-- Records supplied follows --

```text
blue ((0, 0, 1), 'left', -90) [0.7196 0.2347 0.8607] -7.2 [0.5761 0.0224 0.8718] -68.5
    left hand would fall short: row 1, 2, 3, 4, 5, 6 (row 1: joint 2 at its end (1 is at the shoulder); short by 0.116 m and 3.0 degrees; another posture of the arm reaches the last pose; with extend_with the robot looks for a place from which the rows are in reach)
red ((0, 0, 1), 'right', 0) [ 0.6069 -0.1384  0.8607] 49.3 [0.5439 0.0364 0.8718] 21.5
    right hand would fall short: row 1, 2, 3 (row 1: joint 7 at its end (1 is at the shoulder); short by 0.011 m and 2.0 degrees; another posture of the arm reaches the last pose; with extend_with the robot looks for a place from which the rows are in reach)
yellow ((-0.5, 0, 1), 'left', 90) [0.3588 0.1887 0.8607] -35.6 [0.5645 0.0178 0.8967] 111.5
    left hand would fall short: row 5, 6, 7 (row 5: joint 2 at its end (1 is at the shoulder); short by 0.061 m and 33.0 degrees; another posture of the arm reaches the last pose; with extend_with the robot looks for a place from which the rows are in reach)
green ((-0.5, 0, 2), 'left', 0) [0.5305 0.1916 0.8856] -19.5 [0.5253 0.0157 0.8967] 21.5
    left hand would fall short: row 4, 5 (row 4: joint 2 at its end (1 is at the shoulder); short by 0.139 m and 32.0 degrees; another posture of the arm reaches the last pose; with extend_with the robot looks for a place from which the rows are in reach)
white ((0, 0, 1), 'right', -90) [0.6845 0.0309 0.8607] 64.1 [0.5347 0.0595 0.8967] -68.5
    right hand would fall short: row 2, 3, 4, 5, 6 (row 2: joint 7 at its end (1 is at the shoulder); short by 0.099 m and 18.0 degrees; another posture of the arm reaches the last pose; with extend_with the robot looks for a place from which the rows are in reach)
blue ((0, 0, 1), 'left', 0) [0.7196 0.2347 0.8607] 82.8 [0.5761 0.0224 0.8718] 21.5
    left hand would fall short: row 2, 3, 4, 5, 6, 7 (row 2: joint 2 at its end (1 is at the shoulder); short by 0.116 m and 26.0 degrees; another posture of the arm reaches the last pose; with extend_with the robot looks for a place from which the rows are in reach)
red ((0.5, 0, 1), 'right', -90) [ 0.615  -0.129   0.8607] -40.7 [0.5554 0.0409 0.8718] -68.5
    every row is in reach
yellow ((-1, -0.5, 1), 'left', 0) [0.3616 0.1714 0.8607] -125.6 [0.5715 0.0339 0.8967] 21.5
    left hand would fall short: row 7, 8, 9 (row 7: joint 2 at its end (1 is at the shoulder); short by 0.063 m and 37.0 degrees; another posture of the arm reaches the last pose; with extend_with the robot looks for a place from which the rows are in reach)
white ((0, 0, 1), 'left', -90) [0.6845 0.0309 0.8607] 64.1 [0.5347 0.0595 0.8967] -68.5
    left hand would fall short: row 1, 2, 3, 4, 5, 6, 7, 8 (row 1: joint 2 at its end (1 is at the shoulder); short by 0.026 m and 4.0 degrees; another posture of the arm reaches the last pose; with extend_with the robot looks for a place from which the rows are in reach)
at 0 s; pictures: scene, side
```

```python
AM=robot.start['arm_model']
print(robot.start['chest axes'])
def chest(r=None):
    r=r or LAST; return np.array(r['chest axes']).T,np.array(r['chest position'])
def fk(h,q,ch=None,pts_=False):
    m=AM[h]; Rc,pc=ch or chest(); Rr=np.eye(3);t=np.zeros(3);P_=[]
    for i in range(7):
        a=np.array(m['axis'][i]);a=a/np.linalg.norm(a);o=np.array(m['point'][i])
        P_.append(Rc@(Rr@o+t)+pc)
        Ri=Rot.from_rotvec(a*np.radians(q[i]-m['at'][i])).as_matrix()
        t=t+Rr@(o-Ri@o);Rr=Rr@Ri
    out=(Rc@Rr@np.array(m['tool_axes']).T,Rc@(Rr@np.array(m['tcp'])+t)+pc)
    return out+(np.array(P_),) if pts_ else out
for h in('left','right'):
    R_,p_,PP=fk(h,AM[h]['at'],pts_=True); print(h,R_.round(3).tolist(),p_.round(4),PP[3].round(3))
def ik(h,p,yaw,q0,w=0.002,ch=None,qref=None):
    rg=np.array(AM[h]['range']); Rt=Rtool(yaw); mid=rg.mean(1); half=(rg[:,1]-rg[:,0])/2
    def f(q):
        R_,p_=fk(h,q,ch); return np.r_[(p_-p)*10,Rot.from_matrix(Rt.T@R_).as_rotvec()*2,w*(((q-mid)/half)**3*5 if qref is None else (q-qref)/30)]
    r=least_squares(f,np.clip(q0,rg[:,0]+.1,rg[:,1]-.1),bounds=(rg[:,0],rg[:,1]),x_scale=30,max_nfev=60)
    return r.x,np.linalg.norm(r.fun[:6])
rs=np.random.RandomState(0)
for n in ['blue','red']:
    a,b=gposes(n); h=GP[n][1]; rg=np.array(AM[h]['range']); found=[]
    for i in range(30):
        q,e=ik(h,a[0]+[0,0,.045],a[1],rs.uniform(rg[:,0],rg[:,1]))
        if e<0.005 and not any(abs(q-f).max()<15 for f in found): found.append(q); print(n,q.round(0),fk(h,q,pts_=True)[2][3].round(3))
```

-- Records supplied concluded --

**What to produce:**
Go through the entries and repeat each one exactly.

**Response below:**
```text
blue ((0, 0, 1), 'left', -90) [0.7196 0.2347 0.8607] -7.2 [0.5761 0.0224 0.8718] -68.5
    left hand would fall short: row 1, 2, 3, 4, 5, 6 (row 1: joint 2 at its end (1 is at the shoulder); short by 0.116 m and 3.0 degrees; another posture of the arm reaches the last pose; with extend_with the robot looks for a place from which the rows are in reach)
red ((0, 0, 1), 'right', 0) [ 0.6069 -0.1384  0.8607] 49.3 [0.5439 0.0364 0.8718] 21.5
    right hand would fall short: row 1, 2, 3 (row 1: joint 7 at its end (1 is at the shoulder); short by 0.011 m and 2.0 degrees; another posture of the arm reaches the last pose; with extend_with the robot looks for a place from which the rows are in reach)
yellow ((-0.5, 0, 1), 'left', 90) [0.3588 0.1887 0.8607] -35.6 [0.5645 0.0178 0.8967] 111.5
    left hand would fall short: row 5, 6, 7 (row 5: joint 2 at its end (1 is at the shoulder); short by 0.061 m and 33.0 degrees; another posture of the arm reaches the last pose; with extend_with the robot looks for a place from which the rows are in reach)
green ((-0.5, 0, 2), 'left', 0) [0.5305 0.1916 0.8856] -19.5 [0.5253 0.0157 0.8967] 21.5
    left hand would fall short: row 4, 5 (row 4: joint 2 at its end (1 is at the shoulder); short by 0.139 m and 32.0 degrees; another posture of the arm reaches the last pose; with extend_with the robot looks for a place from which the rows are in reach)
white ((0, 0, 1), 'right', -90) [0.6845 0.0309 0.8607] 64.1 [0.5347 0.0595 0.8967] -68.5
    right hand would fall short: row 2, 3, 4, 5, 6 (row 2: joint 7 at its end (1 is at the shoulder); short by 0.099 m and 18.0 degrees; another posture of the arm reaches the last pose; with extend_with the robot looks for a place from which the rows are in reach)
blue ((0, 0, 1), 'left', 0) [0.7196 0.2347 0.8607] 82.8 [0.5761 0.0224 0.8718] 21.5
    left hand would fall short: row 2, 3, 4, 5, 6, 7 (row 2: joint 2 at its end (1 is at the shoulder); short by 0.116 m and 26.0 degrees; another posture of the arm reaches the last pose; with extend_with the robot looks for a place from which the rows are in reach)
red ((0.5, 0, 1), 'right', -90) [ 0.615  -0.129   0.8607] -40.7 [0.5554 0.0409 0.8718] -68.5
    every row is in reach
yellow ((-1, -0.5, 1), 'left', 0) [0.3616 0.1714 0.8607] -125.6 [0.5715 0.0339 0.8967] 21.5
    left hand would fall short: row 7, 8, 9 (row 7: joint 2 at its end (1 is at the shoulder); short by 0.063 m and 37.0 degrees; another posture of the arm reaches the last pose; with extend_with the robot looks for a place from which the rows are in reach)
white ((0, 0, 1), 'left', -90) [0.6845 0.0309 0.8607] 64.1 [0.5347 0.0595 0.8967] -68.5
    left hand would fall short: row 1, 2, 3, 4, 5, 6, 7, 8 (row 1: joint 2 at its end (1 is at the shoulder); short by 0.026 m and 4.0 degrees; another posture of the arm reaches the last pose; with extend_with the robot looks for a place from which the rows are in reach)
at 0 s; pictures: scene, side
```

```python
AM=robot.start['arm_model']
print(robot.start['chest axes'])
def chest(r=None):
    r=r or LAST; return np.array(r['chest axes']).T,np.array(r['chest position'])
def fk(h,q,ch=None,pts_=False):
    m=AM[h]; Rc,pc=ch or chest(); Rr=np.eye(3);t=np.zeros(3);P_=[]
    for i in range(7):
        a=np.array(m['axis'][i]);a=a/np.linalg.norm(a);o=np.array(m['point'][i])
        P_.append(Rc@(Rr@o+t)+pc)
        Ri=Rot.from_rotvec(a*np.radians(q[i]-m['at'][i])).as_matrix()
        t=t+Rr@(o-Ri@o);Rr=Rr@Ri
    out=(Rc@Rr@np.array(m['tool_axes']).T,Rc@(Rr@np.array(m['tcp'])+t)+pc)
    return out+(np.array(P_),) if pts_ else out
for h in('left','right'):
    R_,p_,PP=fk(h,AM[h]['at'],pts_=True); print(h,R_.round(3).tolist(),p_.round(4),PP[3].round(3))
def ik(h,p,yaw,q0,w=0.002,ch=None,qref=None):
    rg=np.array(AM[h]['range']); Rt=Rtool(yaw); mid=rg.mean(1); half=(rg[:,1]-rg[:,0])/2
    def f(q):
        R_,p_=fk(h,q,ch); return np.r_[(p_-p)*10,Rot.from_matrix(Rt.T@R_).as_rotvec()*2,w*(((q-mid)/half)**3*5 if qref is None else (q-qref)/30)]
    r=least_squares(f,np.clip(q0,rg[:,0]+.1,rg[:,1]-.1),bounds=(rg[:,0],rg[:,1]),x_scale=30,max_nfev=60)
    return r.x,np.linalg.norm(r.fun[:6])
rs=np.random.RandomState(0)
for n in ['blue','red']:
    a,b=gposes(n); h=GP[n][1]; rg=np.array(AM[h]['range']); found=[]
    for i in range(30):
        q,e=ik(h,a[0]+[0,0,.045],a[1],rs.uniform(rg[:,0],rg[:,1]))
        if e<0.005 and not any(abs(q-f).max()<15 for f in found): found.append(q); print(n,q.round(0),fk(h,q,pts_=True)[2][3].round(3))
```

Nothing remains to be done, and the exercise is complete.